Eliahou number, Wilf function and concentration of a numerical semigroup
Patricio Almirón, Julio José Moyano-Fernández
TL;DR
This work analyzes the Wilf conjecture for numerical semigroups through the Wilf function $W_Γ(k)$ and the Eliahou number $E(Γ)$. It proves that $W_Γ(e)\ge E(Γ)\ge W_Γ(e_s)$ and derives necessary conditions linking negative $E(Γ)$ to the Wilf function and to concentration, including bounds that force positivity under certain regimes. The authors introduce highly dense numerical semigroups, which always satisfy $W_Γ(e)\ge0$, and show that, under extra hypotheses, they also have $E(Γ)\ge0$, providing new evidence for Wilf’s conjecture. Additionally, the paper yields new explicit examples of semigroups with negative Eliahou numbers and demonstrates how concentration and the Apéry-set framework can be leveraged to study the conjecture more broadly.
Abstract
We give an estimate of the minimal positive value of the Wilf function of a numerical semigroup in terms of its concentration.
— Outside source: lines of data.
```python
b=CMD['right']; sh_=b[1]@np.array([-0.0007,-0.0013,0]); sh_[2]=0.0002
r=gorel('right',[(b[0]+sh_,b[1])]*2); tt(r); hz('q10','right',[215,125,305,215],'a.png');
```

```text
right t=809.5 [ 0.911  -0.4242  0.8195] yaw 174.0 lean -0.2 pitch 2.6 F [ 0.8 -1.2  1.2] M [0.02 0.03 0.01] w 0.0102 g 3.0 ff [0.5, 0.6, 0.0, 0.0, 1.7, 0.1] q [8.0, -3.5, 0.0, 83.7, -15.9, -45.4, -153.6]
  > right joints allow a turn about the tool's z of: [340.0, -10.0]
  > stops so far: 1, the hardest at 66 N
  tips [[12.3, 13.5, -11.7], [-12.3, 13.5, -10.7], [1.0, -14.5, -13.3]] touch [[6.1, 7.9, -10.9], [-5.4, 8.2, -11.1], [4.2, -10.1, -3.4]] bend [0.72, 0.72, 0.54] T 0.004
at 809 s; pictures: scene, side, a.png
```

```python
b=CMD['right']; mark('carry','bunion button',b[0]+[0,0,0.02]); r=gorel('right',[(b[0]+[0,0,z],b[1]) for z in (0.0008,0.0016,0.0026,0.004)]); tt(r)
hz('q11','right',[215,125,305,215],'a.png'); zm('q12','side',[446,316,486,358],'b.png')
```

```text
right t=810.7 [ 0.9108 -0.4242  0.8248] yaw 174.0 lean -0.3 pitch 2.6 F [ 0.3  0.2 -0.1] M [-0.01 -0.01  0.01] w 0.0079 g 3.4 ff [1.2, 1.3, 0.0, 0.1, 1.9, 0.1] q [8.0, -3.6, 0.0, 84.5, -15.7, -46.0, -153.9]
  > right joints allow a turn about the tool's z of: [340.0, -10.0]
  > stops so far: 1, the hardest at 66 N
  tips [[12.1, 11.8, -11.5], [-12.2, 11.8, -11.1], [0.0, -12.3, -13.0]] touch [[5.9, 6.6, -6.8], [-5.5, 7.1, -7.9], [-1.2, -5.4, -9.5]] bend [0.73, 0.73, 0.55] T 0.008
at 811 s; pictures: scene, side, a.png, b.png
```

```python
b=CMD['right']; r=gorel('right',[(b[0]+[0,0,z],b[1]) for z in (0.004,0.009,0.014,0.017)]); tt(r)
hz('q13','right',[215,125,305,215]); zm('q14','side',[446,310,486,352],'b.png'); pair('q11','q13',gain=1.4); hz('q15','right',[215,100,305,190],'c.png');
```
We describe necessary conditions for a numerical semigroup to have negative Eliahou number in terms of its multiplicity, concentration and Wilf function. Also, we show new examples of numerical semigroups with negative Eliahou number. In addition, we introduce the notion of highly dense numerical semigroup; this yields a new family of numerical semigroups satisfying the Wilf conjecture. Moreover, we use the Wilf function of a numerical semigroup to prove that the Eliahou number of a highly dense numerical semigroup is positive under certain additional hypothesis. In particular, these results provide new evidences in favour of the Wilf conjecture.